WHEREAS, the Company has duly issued its 10 3/4% Senior Secured Notes Due
2004 (the "Notes"), in the aggregate principal amount of $150,000,000 pursuant
to an Indenture dated as of February 4, 1997, among the Company, the
Guarantors named therein and the Trustee, as amended by the First Supplemental
Indenture dated as of August 14, 1997, among the Company, the Guarantors named
therein and the Trustee (as amended, the "Indenture"), and the Notes are
outstanding on the date hereof; and
WHEREAS, the Company has caused to be incorporated Atlantic-Chittenango
Real Property Corp., a New York corporation, Jersey Business Land Co., Inc., a
New Jersey corporation, and 201 West Xxxxxxx Realty, Inc., a California
corporation; and
WHEREAS, Section 10.12 of the Indenture provides, among other things, that
the Company shall cause each Restricted Subsidiary that is formed or acquired
after the date of the Indenture to become a Guarantor thereunder and execute and
deliver a supplemental indenture pursuant to which such Restricted Subsidiaries
shall unconditionally guarantee all of the Company's Obligations as set forth in
Section 10.7 of the Indenture; and
WHEREAS, Section 9.1 of the Indenture provides, among other things, that
the Company, the Guarantors and the Trustee may amend or supplement the
Indenture without the consent of any Holder to comply with Article 10.12 thereof
and execute a supplemental indenture; and
WHEREAS, it is provided in Section 9.4 of the Indenture that a supplemental
indenture becomes effective in accordance with its terms and thereafter binds
every Holder; and
NOW, THEREFORE, the parties hereto agree as follows:
SECTION 1 DEFINITIONS.
Capitalized terms not defined herein shall have the meanings given to such
terms in the Indenture.
SECTION 2 GUARANTEE BY RESTRICTED SUBSIDIARIES.
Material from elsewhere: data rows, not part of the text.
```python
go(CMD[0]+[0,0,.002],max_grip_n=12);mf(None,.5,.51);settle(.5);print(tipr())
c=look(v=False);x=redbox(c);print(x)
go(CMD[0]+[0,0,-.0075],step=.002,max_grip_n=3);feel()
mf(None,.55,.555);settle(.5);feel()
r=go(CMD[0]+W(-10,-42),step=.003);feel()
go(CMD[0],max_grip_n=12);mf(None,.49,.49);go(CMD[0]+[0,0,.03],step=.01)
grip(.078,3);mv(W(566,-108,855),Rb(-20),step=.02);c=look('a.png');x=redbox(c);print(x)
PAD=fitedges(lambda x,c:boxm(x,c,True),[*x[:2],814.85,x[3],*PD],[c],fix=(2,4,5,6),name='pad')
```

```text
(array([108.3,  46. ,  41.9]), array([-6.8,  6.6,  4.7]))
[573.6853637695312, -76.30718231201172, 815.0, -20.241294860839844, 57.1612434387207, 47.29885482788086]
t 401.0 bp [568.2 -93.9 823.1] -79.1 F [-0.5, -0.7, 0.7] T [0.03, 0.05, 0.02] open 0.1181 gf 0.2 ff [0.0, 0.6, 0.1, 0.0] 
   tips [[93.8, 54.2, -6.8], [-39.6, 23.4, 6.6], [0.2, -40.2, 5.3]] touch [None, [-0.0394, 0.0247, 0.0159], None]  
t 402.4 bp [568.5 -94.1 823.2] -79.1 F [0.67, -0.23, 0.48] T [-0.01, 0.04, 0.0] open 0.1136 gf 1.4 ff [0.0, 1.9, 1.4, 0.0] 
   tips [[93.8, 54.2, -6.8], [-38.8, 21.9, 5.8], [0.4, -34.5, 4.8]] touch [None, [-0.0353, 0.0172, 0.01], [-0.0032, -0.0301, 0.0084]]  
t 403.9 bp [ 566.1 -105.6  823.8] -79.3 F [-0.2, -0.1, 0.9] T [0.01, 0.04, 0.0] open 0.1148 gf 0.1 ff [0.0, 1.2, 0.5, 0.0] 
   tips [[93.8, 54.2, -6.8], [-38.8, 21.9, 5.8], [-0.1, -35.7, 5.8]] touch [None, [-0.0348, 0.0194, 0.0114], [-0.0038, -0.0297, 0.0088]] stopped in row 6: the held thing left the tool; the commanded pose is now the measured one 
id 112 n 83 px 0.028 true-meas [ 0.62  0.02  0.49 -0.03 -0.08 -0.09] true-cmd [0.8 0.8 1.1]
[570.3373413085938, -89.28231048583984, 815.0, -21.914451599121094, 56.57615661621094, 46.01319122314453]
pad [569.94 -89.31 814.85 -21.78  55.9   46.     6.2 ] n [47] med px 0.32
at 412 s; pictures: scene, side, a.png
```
Each of Atlantic-Chittenango Real Property Corp., Jersey Business Land Co.,
Inc. and 201 West Xxxxxxx Realty, Inc. (collectively, the "Additional
Guarantors") unconditionally guarantees all of the Company's Obligations as set
forth in Section 10.7 of the Indenture in the same manner and to the same extent
as if it had executed the Indenture as one of the parties thereto defined as the
"Guarantors" therein.
SECTION 3 MISCELLANEOUS.
Section 3.1 Governing Law.
THIS SECOND SUPPLEMENTAL INDENTURE SHALL BE CONSTRUED, INTERPRETED AND THE
RIGHTS OF THE PARTIES DETERMINED IN ACCORDANCE WITH THE LAWS OF THE STATE OF NEW
YORK, AS APPLIED TO CONTRACTS MADE AND PERFORMED WITHIN THE STATE OF NEW YORK,
WITHOUT REGARD TO PRINCIPLES OF CONFLICTS OF LAW. EACH OF THE ADDITIONAL
GUARANTORS HEREBY IRREVOCABLY SUBMITS TO THE JURISDICTION OF ANY NEW YORK STATE
COURT SITTING IN THE BOROUGH OF MANHATTAN IN THE CITY OF NEW YORK OR ANY FEDERAL
COURT SITTING IN THE BOROUGH OF MANHATTAN IN THE CITY OF NEW YORK IN RESPECT OR
ANY SUIT, ACTION OR PROCEEDING ARISING OUT OF OR RELATING OF ANY SUIT, ACTION OR
PROCEEDING ARISING OUT OF OR RELATING TO THIS AGREEMENT, AND IRREVOCABLY ACCEPTS
FOR ITSELF AND IN RESPECT OR ITS PROPERTY, GENERALLY AND UNCONDITIONALLY,
JURISDICTION OF THE AFORESAID COURTS. EACH OF THE ADDITIONAL GUARANTORS
IRREVOCABLY WAIVES, TO THE FULLEST EXTENT IT MAY EFFECTIVELY DO SO UNDER
APPLICABLE LAW, TRIAL BY JURY AND ANY OBJECTION THAT IT MAY NOW OR HEREAFTER
HAVE TO THE LAYING OF THE VENUE OF ANY SUCH SUIT, ACTION OR PROCEEDING BROUGHT
IN ANY SUCH COURT AND ANY CLAIM THAT ANY SUCH SUIT, ACTION OR PROCEEDING BROUGHT
IN ANY SUCH COURT HAS BEEN BROUGHT IN AN INCONVENIENT FORUM. EACH OF THE
ADDITIONAL GUARANTORS IRREVOCABLY CONSENTS, TO THE FULLEST EXTENT IT MAY
EFFECTIVELY DO SO UNDER APPLICABLE LAW, TO THE SERVICE OF PROCESS OF ANY OF THE
AFOREMENTIONED COURTS IN ANY SUCH ACTION OR PROCEEDING BY THE MAILING OF COPIES
THEREOF BY REGISTERED OR CERTIFIED MAIL, POSTAGE PREPAID, TO THE COMPANY AT ITS
ADDRESS SET FORTH IN THE INDENTURE, SUCH SERVICE TO BECOME EFFECTIVE 30 DAYS
AFTER SUCH MAILING. NOTHING HEREIN SHALL AFFECT THE RIGHT OF ANY PURCHASER TO
SERVE PROCESS IN ANY OTHER MANNER PERMITTED BY LAW OR TO COMMENCE LEGAL
PROCEEDINGS OR OTHERWISE PROCEED AGAINST EACH OF THE ADDITIONAL GUARANTORS IN
ANY OTHER JURISDICTION.
Section 3.2 Continuing Agreement.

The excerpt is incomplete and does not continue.